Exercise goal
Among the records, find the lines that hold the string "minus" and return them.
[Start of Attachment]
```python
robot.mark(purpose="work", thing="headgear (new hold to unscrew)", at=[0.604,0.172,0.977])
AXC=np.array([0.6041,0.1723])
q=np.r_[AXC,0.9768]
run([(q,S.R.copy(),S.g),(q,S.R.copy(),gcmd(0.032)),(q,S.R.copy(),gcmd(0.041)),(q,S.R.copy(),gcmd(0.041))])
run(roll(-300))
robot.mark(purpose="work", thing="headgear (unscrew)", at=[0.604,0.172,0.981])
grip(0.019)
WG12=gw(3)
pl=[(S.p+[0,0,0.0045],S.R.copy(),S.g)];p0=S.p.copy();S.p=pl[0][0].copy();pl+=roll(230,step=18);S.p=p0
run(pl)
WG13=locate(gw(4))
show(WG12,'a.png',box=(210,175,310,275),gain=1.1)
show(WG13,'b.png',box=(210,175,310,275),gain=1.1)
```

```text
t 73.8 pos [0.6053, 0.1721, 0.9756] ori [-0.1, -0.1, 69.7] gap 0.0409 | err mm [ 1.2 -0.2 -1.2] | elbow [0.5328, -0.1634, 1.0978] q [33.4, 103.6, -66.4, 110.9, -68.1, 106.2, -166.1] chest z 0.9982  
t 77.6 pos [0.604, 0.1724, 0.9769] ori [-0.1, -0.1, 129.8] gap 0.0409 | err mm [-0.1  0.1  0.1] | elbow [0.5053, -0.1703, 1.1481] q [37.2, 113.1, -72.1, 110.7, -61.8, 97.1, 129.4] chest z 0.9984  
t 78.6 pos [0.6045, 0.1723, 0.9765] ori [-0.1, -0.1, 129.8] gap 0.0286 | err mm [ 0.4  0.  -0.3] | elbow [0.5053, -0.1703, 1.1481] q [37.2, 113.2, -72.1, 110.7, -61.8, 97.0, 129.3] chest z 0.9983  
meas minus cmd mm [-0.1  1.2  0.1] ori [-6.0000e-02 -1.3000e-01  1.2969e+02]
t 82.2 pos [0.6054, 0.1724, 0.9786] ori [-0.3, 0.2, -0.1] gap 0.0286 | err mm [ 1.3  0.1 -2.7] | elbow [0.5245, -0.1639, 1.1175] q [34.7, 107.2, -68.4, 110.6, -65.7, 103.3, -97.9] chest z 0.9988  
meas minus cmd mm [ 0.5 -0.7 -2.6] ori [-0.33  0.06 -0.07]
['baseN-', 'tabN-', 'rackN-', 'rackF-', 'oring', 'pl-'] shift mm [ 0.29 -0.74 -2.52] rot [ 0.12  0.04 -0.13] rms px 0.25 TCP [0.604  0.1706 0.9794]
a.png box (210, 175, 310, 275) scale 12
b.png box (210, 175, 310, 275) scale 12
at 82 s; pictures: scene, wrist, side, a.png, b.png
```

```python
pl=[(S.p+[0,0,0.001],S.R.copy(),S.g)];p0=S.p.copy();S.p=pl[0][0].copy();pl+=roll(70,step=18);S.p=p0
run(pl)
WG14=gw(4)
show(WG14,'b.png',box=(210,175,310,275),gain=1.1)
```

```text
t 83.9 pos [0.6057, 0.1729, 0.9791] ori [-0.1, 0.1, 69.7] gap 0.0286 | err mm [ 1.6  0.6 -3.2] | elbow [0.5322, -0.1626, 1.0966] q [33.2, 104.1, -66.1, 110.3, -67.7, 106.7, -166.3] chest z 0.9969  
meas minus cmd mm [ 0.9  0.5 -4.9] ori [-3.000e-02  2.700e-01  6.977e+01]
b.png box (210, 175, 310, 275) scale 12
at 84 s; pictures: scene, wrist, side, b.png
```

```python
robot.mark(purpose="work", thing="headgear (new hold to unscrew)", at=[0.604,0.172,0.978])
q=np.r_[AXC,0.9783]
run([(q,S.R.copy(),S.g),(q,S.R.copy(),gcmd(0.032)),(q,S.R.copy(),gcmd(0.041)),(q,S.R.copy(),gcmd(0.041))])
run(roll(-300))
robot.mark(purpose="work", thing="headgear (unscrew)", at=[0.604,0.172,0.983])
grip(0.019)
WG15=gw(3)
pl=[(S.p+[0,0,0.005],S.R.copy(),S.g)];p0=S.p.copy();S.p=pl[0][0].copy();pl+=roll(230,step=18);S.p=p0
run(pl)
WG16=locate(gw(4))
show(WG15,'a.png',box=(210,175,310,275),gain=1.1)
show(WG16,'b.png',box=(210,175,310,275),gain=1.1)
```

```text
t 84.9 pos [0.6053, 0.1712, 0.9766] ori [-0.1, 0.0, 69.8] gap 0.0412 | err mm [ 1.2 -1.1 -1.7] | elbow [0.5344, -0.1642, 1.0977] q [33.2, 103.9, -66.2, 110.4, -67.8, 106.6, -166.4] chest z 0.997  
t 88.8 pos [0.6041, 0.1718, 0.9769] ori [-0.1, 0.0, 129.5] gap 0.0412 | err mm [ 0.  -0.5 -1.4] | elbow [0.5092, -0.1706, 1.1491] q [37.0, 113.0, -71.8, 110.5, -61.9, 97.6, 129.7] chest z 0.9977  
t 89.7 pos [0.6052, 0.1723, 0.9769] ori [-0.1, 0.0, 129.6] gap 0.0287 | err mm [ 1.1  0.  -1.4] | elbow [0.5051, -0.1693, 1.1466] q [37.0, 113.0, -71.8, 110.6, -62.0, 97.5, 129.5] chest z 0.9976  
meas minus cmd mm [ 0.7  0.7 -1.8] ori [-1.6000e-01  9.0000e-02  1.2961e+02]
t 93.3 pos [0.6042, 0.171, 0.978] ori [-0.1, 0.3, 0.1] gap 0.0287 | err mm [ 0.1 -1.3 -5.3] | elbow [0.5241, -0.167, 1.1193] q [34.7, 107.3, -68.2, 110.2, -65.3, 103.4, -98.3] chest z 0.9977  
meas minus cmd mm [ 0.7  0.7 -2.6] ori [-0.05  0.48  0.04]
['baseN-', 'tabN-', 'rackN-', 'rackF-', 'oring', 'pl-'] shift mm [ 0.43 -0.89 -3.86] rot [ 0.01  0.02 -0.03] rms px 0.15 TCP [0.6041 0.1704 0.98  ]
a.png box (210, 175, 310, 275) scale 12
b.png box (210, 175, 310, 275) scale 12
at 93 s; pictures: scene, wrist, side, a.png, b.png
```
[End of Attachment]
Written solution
meas minus cmd mm [-0.1  1.2  0.1] ori [-6.0000e-02 -1.3000e-01  1.2969e+02]
meas minus cmd mm [ 0.5 -0.7 -2.6] ori [-0.33  0.06 -0.07]
meas minus cmd mm [ 0.9  0.5 -4.9] ori [-3.000e-02  2.700e-01  6.977e+01]
meas minus cmd mm [ 0.7  0.7 -1.8] ori [-1.6000e-01  9.0000e-02  1.2961e+02]
meas minus cmd mm [ 0.7  0.7 -2.6] ori [-0.05  0.48  0.04]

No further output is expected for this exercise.